But Sustainable Resource Development Minister Ted Morton
won't order a status review of the grizzly - which could
see the bear listed as a threatened or endangered species
- until a five-year official count is completed next year.
"We'll keep the moratorium in place until we get the
numbers in," Morton told The Canadian Press in an interview.
An average of 14 Alberta grizzlies were "harvested"
yearly until the province halted the hunt for an initial
three-year period in 2006 in order to get a handle on how
many of the bears still prowled its forests.
Not only is 2008 the last scheduled year of the hunting
ban, it is also the final year of a half-decade-long scientific
survey that uses DNA from hair samples to count the province's
bears in five different geographical regions.
And until the entire count is completed, Morton said he
would not change the way Alberta classifies and treats its
bears, despite being "sympathetic" to their plight.
"I think the responsible approach is to wait for the
research to establish the approximate grizzly bear population
before implementing new policy," said Morton.
Before the survey, it was generally believed that Alberta
had somewhere between 700 and 1,000 grizzlies.
"Obviously, it seems pretty clear that they'll be
lower than some of the guesstimates that had been made earlier,"
Morton conceded.
The numbers from last year's count, which focused on Alberta's
southern tip along the Montana border, are due to be made
public within weeks. And this summer's count will focus
on bears in the remote northwestern forests.
Gord Stenhouse, chairman of Alberta's grizzly bear recovery
team and head of the DNA census, speculated that only about
500 grizzlies remain in the province "and maybe less."
"The big message is that certainly there's far fewer
bears that have been found and counted in the province of
Alberta than what many people expected."
Such dwindling numbers would qualify the Alberta grizzly
to be reclassified from its current title as a species "that
may be at risk" to "threatened" and perhaps
even "endangered" according to international standards.

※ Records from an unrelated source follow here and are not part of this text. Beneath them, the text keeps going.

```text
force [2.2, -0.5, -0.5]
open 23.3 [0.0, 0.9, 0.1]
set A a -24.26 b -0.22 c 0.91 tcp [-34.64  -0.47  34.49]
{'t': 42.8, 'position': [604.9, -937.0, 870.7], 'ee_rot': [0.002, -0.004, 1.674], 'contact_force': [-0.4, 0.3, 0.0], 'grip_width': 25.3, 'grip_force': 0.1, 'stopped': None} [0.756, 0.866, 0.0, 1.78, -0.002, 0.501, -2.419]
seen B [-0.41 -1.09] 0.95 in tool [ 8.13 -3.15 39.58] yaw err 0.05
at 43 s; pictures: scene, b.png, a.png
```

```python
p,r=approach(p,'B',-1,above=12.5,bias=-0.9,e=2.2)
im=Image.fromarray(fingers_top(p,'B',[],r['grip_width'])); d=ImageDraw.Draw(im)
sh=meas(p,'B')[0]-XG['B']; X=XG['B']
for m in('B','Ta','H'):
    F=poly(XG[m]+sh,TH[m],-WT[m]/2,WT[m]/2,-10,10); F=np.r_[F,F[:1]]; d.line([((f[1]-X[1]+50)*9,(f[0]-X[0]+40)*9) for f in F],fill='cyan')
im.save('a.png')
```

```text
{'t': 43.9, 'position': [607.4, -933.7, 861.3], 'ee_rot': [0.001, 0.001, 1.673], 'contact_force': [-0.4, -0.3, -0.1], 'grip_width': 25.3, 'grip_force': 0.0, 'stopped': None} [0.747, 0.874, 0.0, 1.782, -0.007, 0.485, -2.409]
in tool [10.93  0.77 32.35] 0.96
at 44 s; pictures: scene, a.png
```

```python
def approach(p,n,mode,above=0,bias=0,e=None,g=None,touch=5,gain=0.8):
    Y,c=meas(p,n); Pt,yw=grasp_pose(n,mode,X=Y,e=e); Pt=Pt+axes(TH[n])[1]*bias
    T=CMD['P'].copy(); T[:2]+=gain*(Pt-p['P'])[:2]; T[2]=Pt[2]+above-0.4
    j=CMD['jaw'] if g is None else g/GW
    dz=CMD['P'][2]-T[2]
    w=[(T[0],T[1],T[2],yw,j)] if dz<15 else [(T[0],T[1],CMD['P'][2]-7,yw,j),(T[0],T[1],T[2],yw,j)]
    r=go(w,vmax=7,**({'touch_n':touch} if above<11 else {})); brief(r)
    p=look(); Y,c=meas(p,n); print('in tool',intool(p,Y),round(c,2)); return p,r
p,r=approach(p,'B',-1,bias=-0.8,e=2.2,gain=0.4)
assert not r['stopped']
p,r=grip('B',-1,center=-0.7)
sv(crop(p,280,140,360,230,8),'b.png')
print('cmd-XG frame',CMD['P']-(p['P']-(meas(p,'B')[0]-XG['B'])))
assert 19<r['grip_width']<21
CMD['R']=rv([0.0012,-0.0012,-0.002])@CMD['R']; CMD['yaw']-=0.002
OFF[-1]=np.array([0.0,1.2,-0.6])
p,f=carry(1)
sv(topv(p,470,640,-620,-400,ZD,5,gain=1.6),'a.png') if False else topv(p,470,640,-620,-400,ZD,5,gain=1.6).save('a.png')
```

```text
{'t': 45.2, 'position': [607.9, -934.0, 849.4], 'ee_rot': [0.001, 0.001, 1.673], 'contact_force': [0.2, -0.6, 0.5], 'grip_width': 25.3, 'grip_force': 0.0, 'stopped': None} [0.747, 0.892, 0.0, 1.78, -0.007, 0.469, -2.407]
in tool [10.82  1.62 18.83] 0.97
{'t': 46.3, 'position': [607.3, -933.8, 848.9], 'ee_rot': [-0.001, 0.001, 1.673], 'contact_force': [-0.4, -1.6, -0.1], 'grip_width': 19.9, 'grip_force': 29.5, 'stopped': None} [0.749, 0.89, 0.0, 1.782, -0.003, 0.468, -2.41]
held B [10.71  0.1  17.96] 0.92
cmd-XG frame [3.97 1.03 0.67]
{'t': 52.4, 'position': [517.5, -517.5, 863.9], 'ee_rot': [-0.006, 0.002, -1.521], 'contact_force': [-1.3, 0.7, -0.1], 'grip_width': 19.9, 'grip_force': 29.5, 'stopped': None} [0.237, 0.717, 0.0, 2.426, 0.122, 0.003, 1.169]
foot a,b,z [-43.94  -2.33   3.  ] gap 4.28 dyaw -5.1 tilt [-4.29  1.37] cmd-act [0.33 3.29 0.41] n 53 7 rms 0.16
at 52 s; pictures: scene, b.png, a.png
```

But Stenhouse also said that ecosystems like Yellowstone
National Park in the northwestern United States has proven
that bear populations can recover "with the appropriate
help."
Earlier this month and after six years of work, Alberta
released the final draft of its grizzly bear recovery plan.
Amoung the 78-page document's numerous recommendations
are to set specific standards for core grizzly habitats
and to strictly limit motorized access on oilpatch and logging
roads.
And while the grizzly recovery plan didn't receive any
new funding in this week's Alberta budget, Morton said core
bear habitat protection will be included in his upcoming
land use framework.
The minister also suggests that "some progress"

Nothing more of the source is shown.